Welded transmission mounts, Dodge truck rubbers, re-worked cradle to fit. Front mount picks up two M12 bolts on crankcase, and two of the stock M12 mount bolts high on the block. Modified cradle to fit. F40/intermediate shaft installed centered in cradle, engine pan flus with bottom of cradle. Cradle changed to acommodate A/C compressor. LOTS of welding.
Saab intermediate shaft, machined bearing housing and block mount - found later you may be able to buy this. Cobalt SS axles, same both sides - may still need some tweaking.
Buick regal 2011/12 PS pump, alternator, A/c compressor, dampener, brackets and belt setup.
F40 shift cables from Rodney, welded mounts
Exhaust - fabricated header flange, ran between cradle and transmission, up and over cradle to stock cat location, then between pan and cradle back to stock muffler. Some cradle trimming, fair bit of welding.
Set engine/cradle in car, needed to trim strut tower for clearance, will need to use coilovers, more welding.

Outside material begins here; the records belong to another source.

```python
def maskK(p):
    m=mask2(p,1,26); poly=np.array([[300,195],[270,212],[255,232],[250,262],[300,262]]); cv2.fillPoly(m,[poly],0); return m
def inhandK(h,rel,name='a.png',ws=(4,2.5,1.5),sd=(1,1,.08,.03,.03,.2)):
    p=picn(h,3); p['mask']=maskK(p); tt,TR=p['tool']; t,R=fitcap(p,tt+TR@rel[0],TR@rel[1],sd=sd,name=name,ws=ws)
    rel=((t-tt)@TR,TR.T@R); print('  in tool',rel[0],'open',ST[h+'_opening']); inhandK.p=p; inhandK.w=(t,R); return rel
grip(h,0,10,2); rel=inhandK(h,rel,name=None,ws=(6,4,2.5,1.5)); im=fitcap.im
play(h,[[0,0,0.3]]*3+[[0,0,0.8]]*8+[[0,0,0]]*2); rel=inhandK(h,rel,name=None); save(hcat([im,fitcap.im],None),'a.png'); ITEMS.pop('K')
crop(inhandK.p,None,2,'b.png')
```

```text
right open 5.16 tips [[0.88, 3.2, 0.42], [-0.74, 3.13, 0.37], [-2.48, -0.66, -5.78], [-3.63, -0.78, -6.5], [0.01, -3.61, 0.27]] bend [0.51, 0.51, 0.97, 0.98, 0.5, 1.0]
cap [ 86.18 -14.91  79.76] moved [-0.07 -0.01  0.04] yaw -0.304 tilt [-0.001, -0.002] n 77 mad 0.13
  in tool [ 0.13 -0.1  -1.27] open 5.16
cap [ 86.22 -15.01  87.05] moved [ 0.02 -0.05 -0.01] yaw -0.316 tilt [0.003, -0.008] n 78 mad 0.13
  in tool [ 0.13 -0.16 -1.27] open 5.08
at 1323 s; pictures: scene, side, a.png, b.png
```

Set a piece of tubing against trunk wall, between shock towers, to pick up torque strut to back of head. More welding.
Thats about where I am right now. Probably not the easiest way, but my way, and I am pretty confident with what I have done.
Hello everyone, sorry for the delay in responce, It has been a lot of help having people with experience replying to my questions and helping me reach a decision. Thank you so much for taking the time to write a reply to my Questions, It gave me a lot to think about and figuring out to do.
My conclussion was that to me as a noob it will take to much to attempt the ecotec swap and be on a budget. I can not weld and am a noob on the wire-harnass teritory (i once installed a radio, that is my experience in that regard)
Therefore I decided to make the best out of a worse situation and I just bought a crappy Fastback 2.8 automatic from 1886 that runs... so now I have two Fiero's
My goal is now to use both and make a 2.8 Notchback and sell/give away the leftovers to help other fiero's to stay on the road. I no will need to figure out what to do with it.
The notch is a manual (4 speed) 4 cyl from 1984 and the Fastback is a 2.8 automatic. Since I have both options I would prefer to have a manual (if possible a 5 speed) V6.
To me that leaves three options with both challenges in their own right, I would really apreciate your imput.
OPTION ONE: Just Swap the 2.8 into the 84 Notch This feels like taking a shortcut and way to easy, can those brakes handle the V6,does the car need another radiator,engine wireharnass and computer is that easy to swap out and what else would I need, Also can the clutch and paddlebox handle the V6 and do I need another flywheel for the V6? And then there is the registration, In Holland it would require a re-registration of the car since it is registered as a 4 cyl and now is a V6.
OPTION TWO(.one) : Just Swap tNotch body onto the V6 This sounds like the way to go, Just take care with removing the bodypanels, use the wireharnas from the Notch to make the rearlights work properly and swap all panels onto that car. However, If I want a manual gearbox, what would I need from the Notchback to make it work? clutch-assembly,gearbox (or even better a 5-speed) will all these parts bolt on to the 86 chassis?
OPTION TWO.(.two): Just Swap the body and leave it a automatic for now sounds like a fast and cheap solution but if possible I want manual, so it is going to happen someday anyways, but might it save some time and money now or is it more of a waste since everything is there now anyways? Weird question.. what about a sixspeed? are there any that will bolt straight on to the V6? it will be a "daily driver" in the Dutch-citybloke-kinda-way.. meaning it will come out to play whenever I need to do anything that is to far to bike and might have to endure some traficjams but will be mostly used for highway's and hollidays. it needs to be reliable and I am not a racy-driver.. I just want to enjoy the car as much as possible.
Thanks again for reading this and I look forward to your help once more.
[This message has been edited by Erwin03 (edited 04-03-2017).]